Don’t Forget Medicaid

As we wait for the white smoke to emerge from the “grand bargain” negotiations at the White House, most Americans are already aware of the Republicans’ plan to dismantle and privatize Medicare and Social Security. But what many people may not realize is just how dangerous it would be to slash funding for a program that 60 million Americans rely on for their basic health care needs: Medicaid.

While it seems that just about every major industry or interest group has teams of lobbyists in Washington looking out for them, some of our most vulnerable citizens simply don’t have a voice in a town where unfortunately, money still talks the loudest.

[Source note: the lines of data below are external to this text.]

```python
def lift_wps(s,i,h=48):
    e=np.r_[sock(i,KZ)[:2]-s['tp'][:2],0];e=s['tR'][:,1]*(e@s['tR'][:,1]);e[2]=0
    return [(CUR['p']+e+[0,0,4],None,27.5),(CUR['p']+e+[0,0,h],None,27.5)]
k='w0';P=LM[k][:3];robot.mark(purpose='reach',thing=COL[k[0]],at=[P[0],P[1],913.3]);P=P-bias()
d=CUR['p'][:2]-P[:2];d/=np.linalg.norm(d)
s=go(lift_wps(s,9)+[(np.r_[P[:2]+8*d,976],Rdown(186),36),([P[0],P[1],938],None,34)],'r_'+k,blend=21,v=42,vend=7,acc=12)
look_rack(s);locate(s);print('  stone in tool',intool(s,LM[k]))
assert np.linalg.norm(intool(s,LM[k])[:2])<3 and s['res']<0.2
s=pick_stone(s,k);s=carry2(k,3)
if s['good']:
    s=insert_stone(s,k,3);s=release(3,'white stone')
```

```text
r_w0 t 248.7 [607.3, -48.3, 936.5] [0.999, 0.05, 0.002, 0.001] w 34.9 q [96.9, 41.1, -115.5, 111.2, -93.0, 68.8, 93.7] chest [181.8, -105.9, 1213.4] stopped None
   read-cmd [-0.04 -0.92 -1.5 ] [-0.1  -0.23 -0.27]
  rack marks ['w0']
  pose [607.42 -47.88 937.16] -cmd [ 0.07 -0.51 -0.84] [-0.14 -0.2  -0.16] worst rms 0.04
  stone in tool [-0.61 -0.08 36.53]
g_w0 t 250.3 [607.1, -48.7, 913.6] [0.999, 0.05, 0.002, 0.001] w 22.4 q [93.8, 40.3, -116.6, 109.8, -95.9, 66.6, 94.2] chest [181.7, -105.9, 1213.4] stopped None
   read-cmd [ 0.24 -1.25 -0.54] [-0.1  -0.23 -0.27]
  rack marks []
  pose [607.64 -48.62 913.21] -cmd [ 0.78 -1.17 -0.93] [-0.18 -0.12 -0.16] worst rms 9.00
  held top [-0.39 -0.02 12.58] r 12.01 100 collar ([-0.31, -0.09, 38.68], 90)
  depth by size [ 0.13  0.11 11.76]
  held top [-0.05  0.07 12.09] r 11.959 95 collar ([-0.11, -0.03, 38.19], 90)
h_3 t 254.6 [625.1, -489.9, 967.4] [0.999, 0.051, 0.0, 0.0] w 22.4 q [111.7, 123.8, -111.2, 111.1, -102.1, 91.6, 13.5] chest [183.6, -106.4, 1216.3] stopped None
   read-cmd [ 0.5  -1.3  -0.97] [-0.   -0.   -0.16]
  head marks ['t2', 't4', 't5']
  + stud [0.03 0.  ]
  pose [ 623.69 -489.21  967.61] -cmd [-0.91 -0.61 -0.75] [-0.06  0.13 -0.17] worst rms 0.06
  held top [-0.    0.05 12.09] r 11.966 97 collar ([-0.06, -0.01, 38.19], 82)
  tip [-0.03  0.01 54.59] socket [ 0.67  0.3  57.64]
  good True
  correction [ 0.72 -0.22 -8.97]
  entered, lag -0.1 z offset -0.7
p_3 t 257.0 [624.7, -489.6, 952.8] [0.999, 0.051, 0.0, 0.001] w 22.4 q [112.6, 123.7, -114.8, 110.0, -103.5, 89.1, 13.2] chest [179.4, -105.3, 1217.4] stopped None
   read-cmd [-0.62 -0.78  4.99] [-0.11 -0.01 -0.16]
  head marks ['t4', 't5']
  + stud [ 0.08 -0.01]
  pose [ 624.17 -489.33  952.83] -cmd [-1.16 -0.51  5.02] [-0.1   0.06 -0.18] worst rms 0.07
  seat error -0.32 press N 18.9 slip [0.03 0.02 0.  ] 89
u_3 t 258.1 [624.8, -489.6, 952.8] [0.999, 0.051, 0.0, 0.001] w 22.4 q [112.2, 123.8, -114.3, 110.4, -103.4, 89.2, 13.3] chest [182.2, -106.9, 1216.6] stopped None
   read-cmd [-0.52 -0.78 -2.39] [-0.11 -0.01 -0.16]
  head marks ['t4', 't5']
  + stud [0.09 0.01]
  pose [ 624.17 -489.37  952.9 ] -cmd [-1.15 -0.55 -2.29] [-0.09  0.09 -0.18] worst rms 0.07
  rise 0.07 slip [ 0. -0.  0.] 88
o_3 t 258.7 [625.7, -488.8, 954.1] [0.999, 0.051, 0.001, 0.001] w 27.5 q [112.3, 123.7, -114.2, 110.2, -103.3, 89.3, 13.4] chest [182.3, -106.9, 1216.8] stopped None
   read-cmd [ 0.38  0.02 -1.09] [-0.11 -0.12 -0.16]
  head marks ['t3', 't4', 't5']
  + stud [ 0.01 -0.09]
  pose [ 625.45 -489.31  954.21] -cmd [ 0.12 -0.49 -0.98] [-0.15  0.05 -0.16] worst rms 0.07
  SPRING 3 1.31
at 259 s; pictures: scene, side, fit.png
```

Why? Medicaid covers only the impoverished and disabled, so it lacks a traditional advocacy base. This may be news to Republicans — but most poor people I know are spending all their time trying to find a job and put food on the table. Lobbying Congress just isn’t on these folks’ to-do list right now. Unfortunately, this means that my colleagues aren’t going to spend a lot of time over the next 30 days sticking up for the 60 million Americans who rely on Medicaid to pay their medical bills. That’s unfortunate, because if the Republicans are successful in turning the program into a block grant program that greatly diminishes funding to states, three awful things are going to happen — people are going to die, more jobs are going to be lost, and health care costs and taxes will actually increase.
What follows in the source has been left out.